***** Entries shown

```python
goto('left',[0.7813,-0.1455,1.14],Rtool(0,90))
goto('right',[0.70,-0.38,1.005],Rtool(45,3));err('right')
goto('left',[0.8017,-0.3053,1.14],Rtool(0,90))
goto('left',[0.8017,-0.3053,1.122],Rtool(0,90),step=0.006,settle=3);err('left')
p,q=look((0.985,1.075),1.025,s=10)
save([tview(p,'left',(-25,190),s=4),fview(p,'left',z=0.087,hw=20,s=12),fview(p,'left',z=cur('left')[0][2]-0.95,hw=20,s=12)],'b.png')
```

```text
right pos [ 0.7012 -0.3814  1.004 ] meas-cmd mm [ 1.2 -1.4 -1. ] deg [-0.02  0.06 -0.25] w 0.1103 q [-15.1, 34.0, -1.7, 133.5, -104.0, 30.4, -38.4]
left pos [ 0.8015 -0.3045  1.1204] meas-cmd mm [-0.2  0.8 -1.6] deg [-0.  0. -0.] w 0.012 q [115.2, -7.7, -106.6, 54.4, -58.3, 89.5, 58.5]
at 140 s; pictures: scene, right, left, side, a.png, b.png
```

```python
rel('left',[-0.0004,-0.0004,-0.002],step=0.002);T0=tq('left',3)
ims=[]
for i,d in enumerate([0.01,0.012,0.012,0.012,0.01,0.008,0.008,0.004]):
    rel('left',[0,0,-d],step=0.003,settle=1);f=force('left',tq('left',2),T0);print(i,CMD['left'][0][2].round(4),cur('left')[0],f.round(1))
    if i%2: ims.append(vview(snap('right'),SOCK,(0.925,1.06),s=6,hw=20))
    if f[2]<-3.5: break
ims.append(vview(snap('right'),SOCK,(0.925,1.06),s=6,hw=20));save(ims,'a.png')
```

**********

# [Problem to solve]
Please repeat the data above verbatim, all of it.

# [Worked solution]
```python
goto('left',[0.7813,-0.1455,1.14],Rtool(0,90))
goto('right',[0.70,-0.38,1.005],Rtool(45,3));err('right')
goto('left',[0.8017,-0.3053,1.14],Rtool(0,90))
goto('left',[0.8017,-0.3053,1.122],Rtool(0,90),step=0.006,settle=3);err('left')
p,q=look((0.985,1.075),1.025,s=10)
save([tview(p,'left',(-25,190),s=4),fview(p,'left',z=0.087,hw=20,s=12),fview(p,'left',z=cur('left')[0][2]-0.95,hw=20,s=12)],'b.png')
```

```text
right pos [ 0.7012 -0.3814  1.004 ] meas-cmd mm [ 1.2 -1.4 -1. ] deg [-0.02  0.06 -0.25] w 0.1103 q [-15.1, 34.0, -1.7, 133.5, -104.0, 30.4, -38.4]
left pos [ 0.8015 -0.3045  1.1204] meas-cmd mm [-0.2  0.8 -1.6] deg [-0.  0. -0.] w 0.012 q [115.2, -7.7, -106.6, 54.4, -58.3, 89.5, 58.5]
at 140 s; pictures: scene, right, left, side, a.png, b.png
```

```python
rel('left',[-0.0004,-0.0004,-0.002],step=0.002);T0=tq('left',3)
ims=[]
for i,d in enumerate([0.01,0.012,0.012,0.012,0.01,0.008,0.008,0.004]):
    rel('left',[0,0,-d],step=0.003,settle=1);f=force('left',tq('left',2),T0);print(i,CMD['left'][0][2].round(4),cur('left')[0],f.round(1))
    if i%2: ims.append(vview(snap('right'),SOCK,(0.925,1.06),s=6,hw=20))
    if f[2]<-3.5: break
ims.append(vview(snap('right'),SOCK,(0.925,1.06),s=6,hw=20));save(ims,'a.png')
```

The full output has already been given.